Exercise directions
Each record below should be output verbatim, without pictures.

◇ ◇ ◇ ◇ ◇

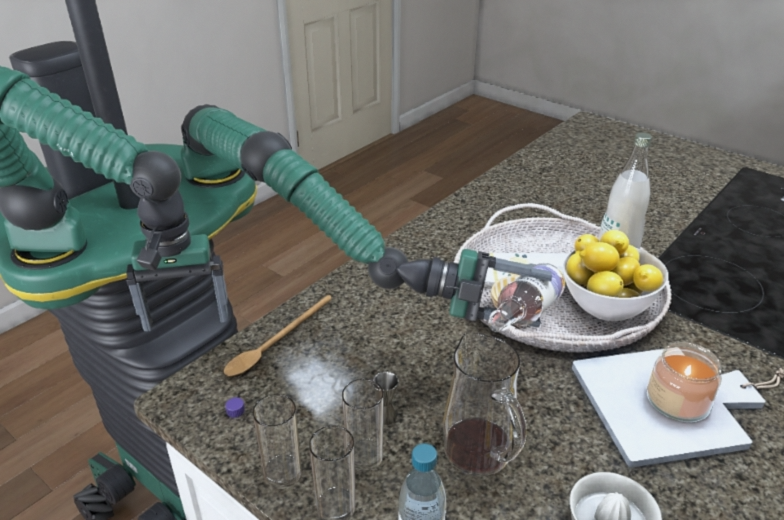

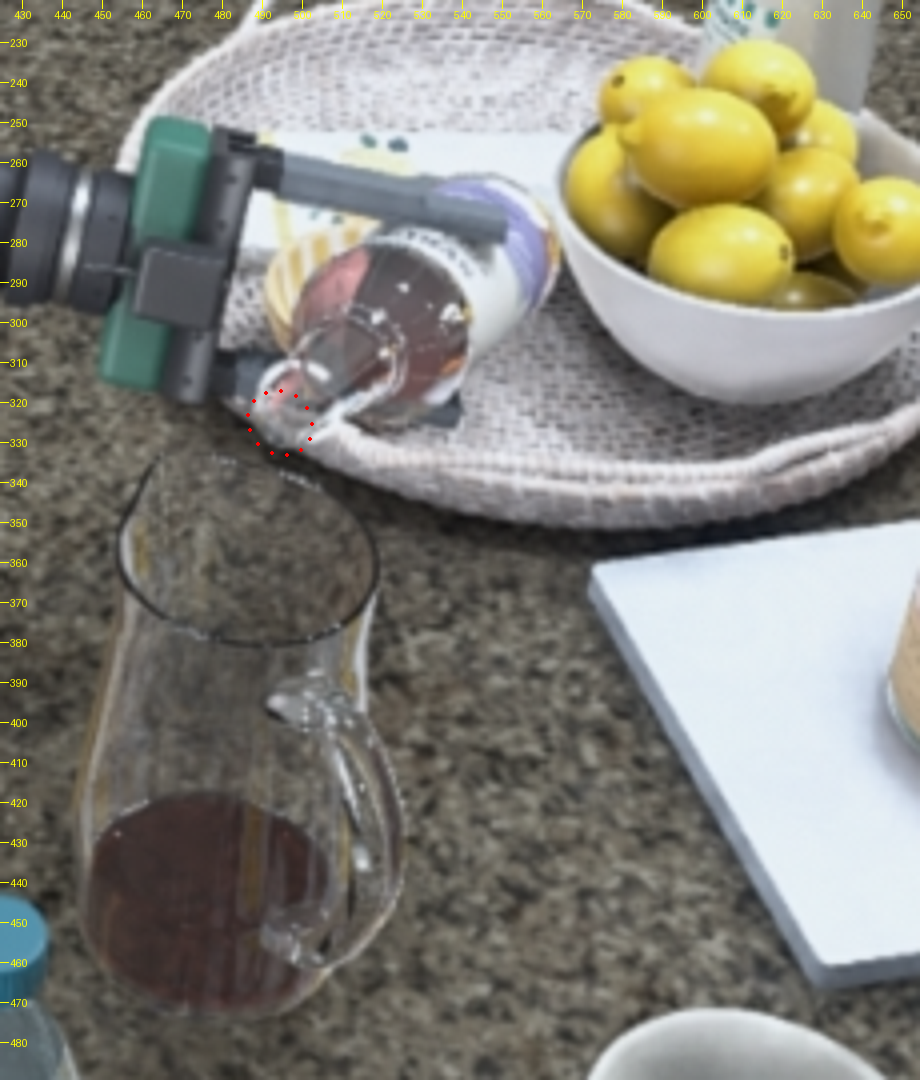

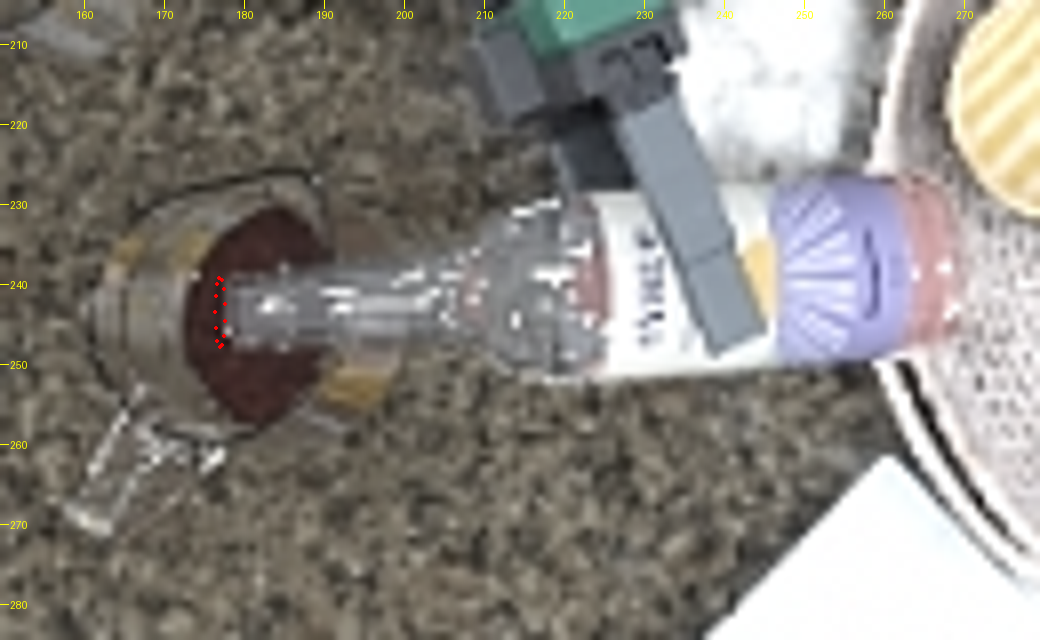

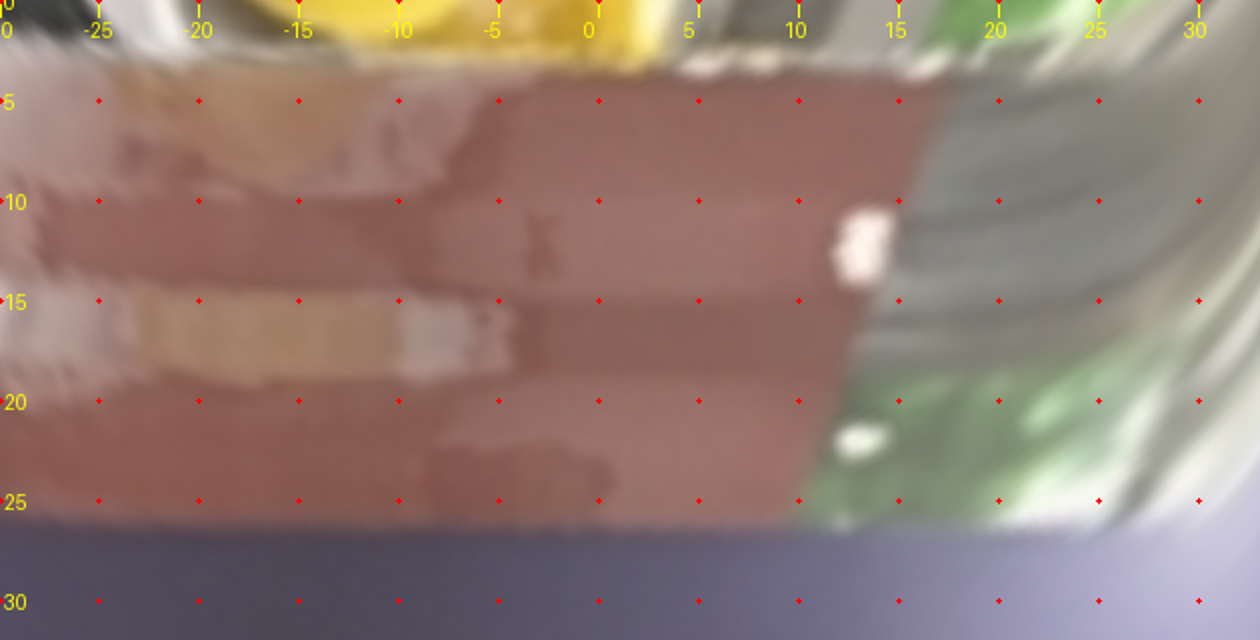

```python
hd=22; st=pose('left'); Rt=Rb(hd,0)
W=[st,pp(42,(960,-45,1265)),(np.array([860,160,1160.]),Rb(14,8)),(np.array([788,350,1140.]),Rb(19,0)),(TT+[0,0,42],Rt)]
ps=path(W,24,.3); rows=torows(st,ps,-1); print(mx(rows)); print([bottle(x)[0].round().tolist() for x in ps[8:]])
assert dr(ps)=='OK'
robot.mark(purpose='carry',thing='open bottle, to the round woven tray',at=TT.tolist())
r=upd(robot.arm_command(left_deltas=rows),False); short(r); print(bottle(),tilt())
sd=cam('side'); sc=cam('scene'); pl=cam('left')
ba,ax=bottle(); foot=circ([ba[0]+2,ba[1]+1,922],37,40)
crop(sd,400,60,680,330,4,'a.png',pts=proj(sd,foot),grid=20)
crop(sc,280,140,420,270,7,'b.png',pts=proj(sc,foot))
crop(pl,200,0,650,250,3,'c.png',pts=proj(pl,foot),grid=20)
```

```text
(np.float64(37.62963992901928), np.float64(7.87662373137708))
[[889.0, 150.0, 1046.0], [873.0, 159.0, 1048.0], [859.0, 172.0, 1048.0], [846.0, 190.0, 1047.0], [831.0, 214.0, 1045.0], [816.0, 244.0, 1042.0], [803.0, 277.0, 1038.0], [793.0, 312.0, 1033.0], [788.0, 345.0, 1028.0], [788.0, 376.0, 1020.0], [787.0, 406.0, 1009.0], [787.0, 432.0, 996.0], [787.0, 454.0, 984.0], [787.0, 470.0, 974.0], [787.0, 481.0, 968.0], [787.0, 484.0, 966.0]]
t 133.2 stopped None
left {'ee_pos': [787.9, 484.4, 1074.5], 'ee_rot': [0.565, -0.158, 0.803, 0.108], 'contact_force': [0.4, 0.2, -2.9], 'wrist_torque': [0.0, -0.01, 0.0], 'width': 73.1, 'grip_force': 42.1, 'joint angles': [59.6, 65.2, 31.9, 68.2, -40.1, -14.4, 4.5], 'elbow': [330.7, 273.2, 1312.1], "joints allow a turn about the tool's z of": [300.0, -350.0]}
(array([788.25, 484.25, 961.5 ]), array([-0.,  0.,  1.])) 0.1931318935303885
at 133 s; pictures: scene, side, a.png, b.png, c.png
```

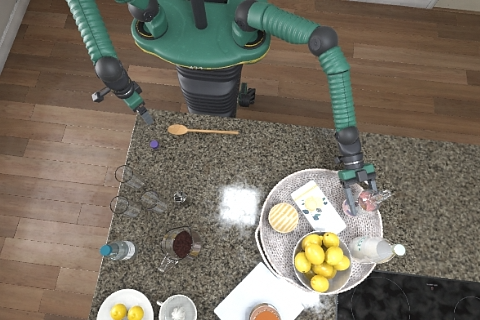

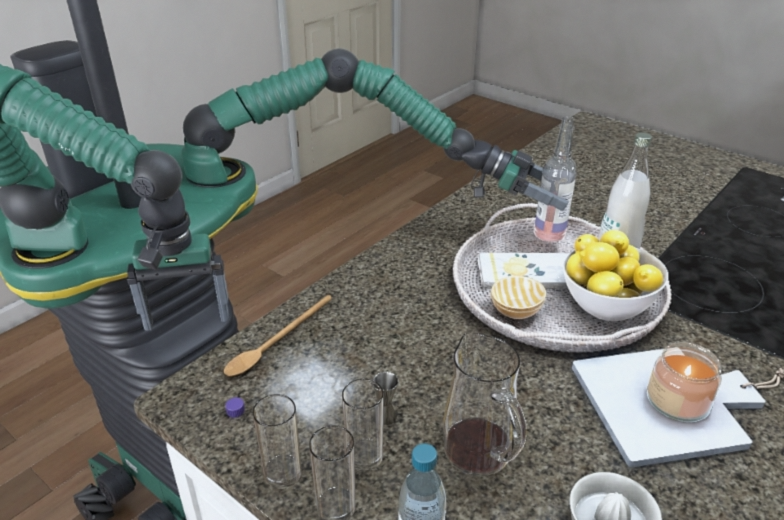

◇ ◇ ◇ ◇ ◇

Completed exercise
```python
hd=22; st=pose('left'); Rt=Rb(hd,0)
W=[st,pp(42,(960,-45,1265)),(np.array([860,160,1160.]),Rb(14,8)),(np.array([788,350,1140.]),Rb(19,0)),(TT+[0,0,42],Rt)]
ps=path(W,24,.3); rows=torows(st,ps,-1); print(mx(rows)); print([bottle(x)[0].round().tolist() for x in ps[8:]])
assert dr(ps)=='OK'
robot.mark(purpose='carry',thing='open bottle, to the round woven tray',at=TT.tolist())
r=upd(robot.arm_command(left_deltas=rows),False); short(r); print(bottle(),tilt())
sd=cam('side'); sc=cam('scene'); pl=cam('left')
ba,ax=bottle(); foot=circ([ba[0]+2,ba[1]+1,922],37,40)
crop(sd,400,60,680,330,4,'a.png',pts=proj(sd,foot),grid=20)
crop(sc,280,140,420,270,7,'b.png',pts=proj(sc,foot))
crop(pl,200,0,650,250,3,'c.png',pts=proj(pl,foot),grid=20)
```

```text
(np.float64(37.62963992901928), np.float64(7.87662373137708))
[[889.0, 150.0, 1046.0], [873.0, 159.0, 1048.0], [859.0, 172.0, 1048.0], [846.0, 190.0, 1047.0], [831.0, 214.0, 1045.0], [816.0, 244.0, 1042.0], [803.0, 277.0, 1038.0], [793.0, 312.0, 1033.0], [788.0, 345.0, 1028.0], [788.0, 376.0, 1020.0], [787.0, 406.0, 1009.0], [787.0, 432.0, 996.0], [787.0, 454.0, 984.0], [787.0, 470.0, 974.0], [787.0, 481.0, 968.0], [787.0, 484.0, 966.0]]
t 133.2 stopped None
left {'ee_pos': [787.9, 484.4, 1074.5], 'ee_rot': [0.565, -0.158, 0.803, 0.108], 'contact_force': [0.4, 0.2, -2.9], 'wrist_torque': [0.0, -0.01, 0.0], 'width': 73.1, 'grip_force': 42.1, 'joint angles': [59.6, 65.2, 31.9, 68.2, -40.1, -14.4, 4.5], 'elbow': [330.7, 273.2, 1312.1], "joints allow a turn about the tool's z of": [300.0, -350.0]}
(array([788.25, 484.25, 961.5 ]), array([-0.,  0.,  1.])) 0.1931318935303885
at 133 s; pictures: scene, side, a.png, b.png, c.png
```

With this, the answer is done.